She sized up the farmhouse where Ledger was held, guarded by F.B.I. agents. For the federal case against Tenaglia, it was important to keep Ledger alive to testify. She was here to make sure he didn’t testify. Rabishu favored keeping Tenaglia and his crime syndicate in business.

Ledger was probably on the second floor, as far from the front door as possible. She settled a throwing star into the wood frame above a second-floor window and tossed a loop of slim rope over it.

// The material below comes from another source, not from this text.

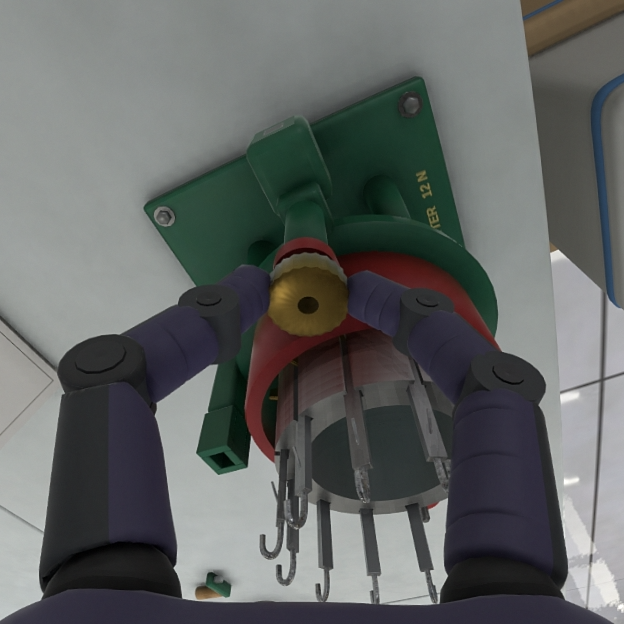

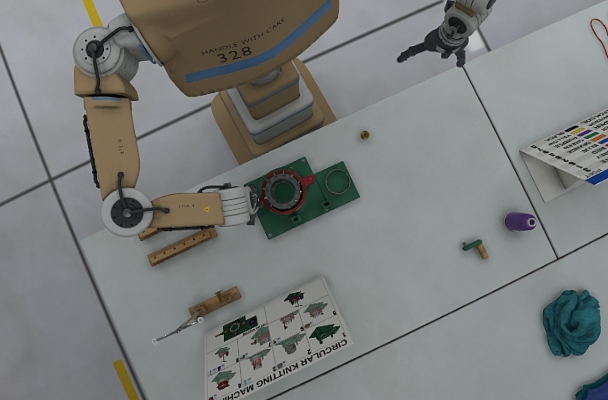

After tugging on the rope to make sure it would hold her weight, she scampered up it easily.

A typical burglar would use a glass cutter at this point, for a silent entrance. For Susannah, that wasn’t necessary. This was going to be a quick assault, lacking in elegance but leaving the agents in the home disabled, and Ledger dead.

She wanted to get her assignment finished. When Rabishu had given her the task, she’d toyed with the idea of turning it down. She wasn’t sure what would happen if she flatly refused to do Rabishu’s work, but she didn’t see him as the forgiving type. At the least, she’d no longer be one of the Ageless.

What would it be like to be mortal again? Would I live out my life from now on, or would all my
years catch up to me and I’d age in a flash? Here’s Susannah Layhem, a pile of bones—no, dust—on the
floor. At least I would be dust that no longer had to kill.

She pushed away from the wall of the house and came swinging in, her body bent, feet leading the way to break the window. Glass tumbled inward.

The noise of her entrance drew an immediate response. Shots zinged past, and she hit the floor and rolled, pain tracing a fiery line on her shoulder. She arched her back, sprang up, and took out her first assailant with a roundhouse kick to the jaw that sent him spinning across the floor, sliding through the debris.

A bullet struck her left arm as she did a handspring toward the other two men in the room. They overturned a table in her direction. Coins, cards, dollars, and drinks went flying. They’d been passing the time playing poker. She sidestepped the rolling table, and saw a flash of recognition in one of the men’s eyes that maybe they should have kept the table for cover. Exposed, they scuttled away in opposite directions, knocking over a couple of lamps.

A kick to the stomach and the edge of her hand to the back of his neck turned one of the agents into dead weight, and he slumped against her. The last agent fired at her from across the room. The limp but still living body of the man she’d just disabled took the bullet squarely in the forehead as she ducked to the side. She somersaulted to reach the last agent as he pondered—a second too long—the fact that he’d just shot his buddy. A kick sent his gun spinning across the floor, and another kick sent him flying in the same direction, unconscious before he landed. She retrieved three guns from the room and flung them out of the broken window.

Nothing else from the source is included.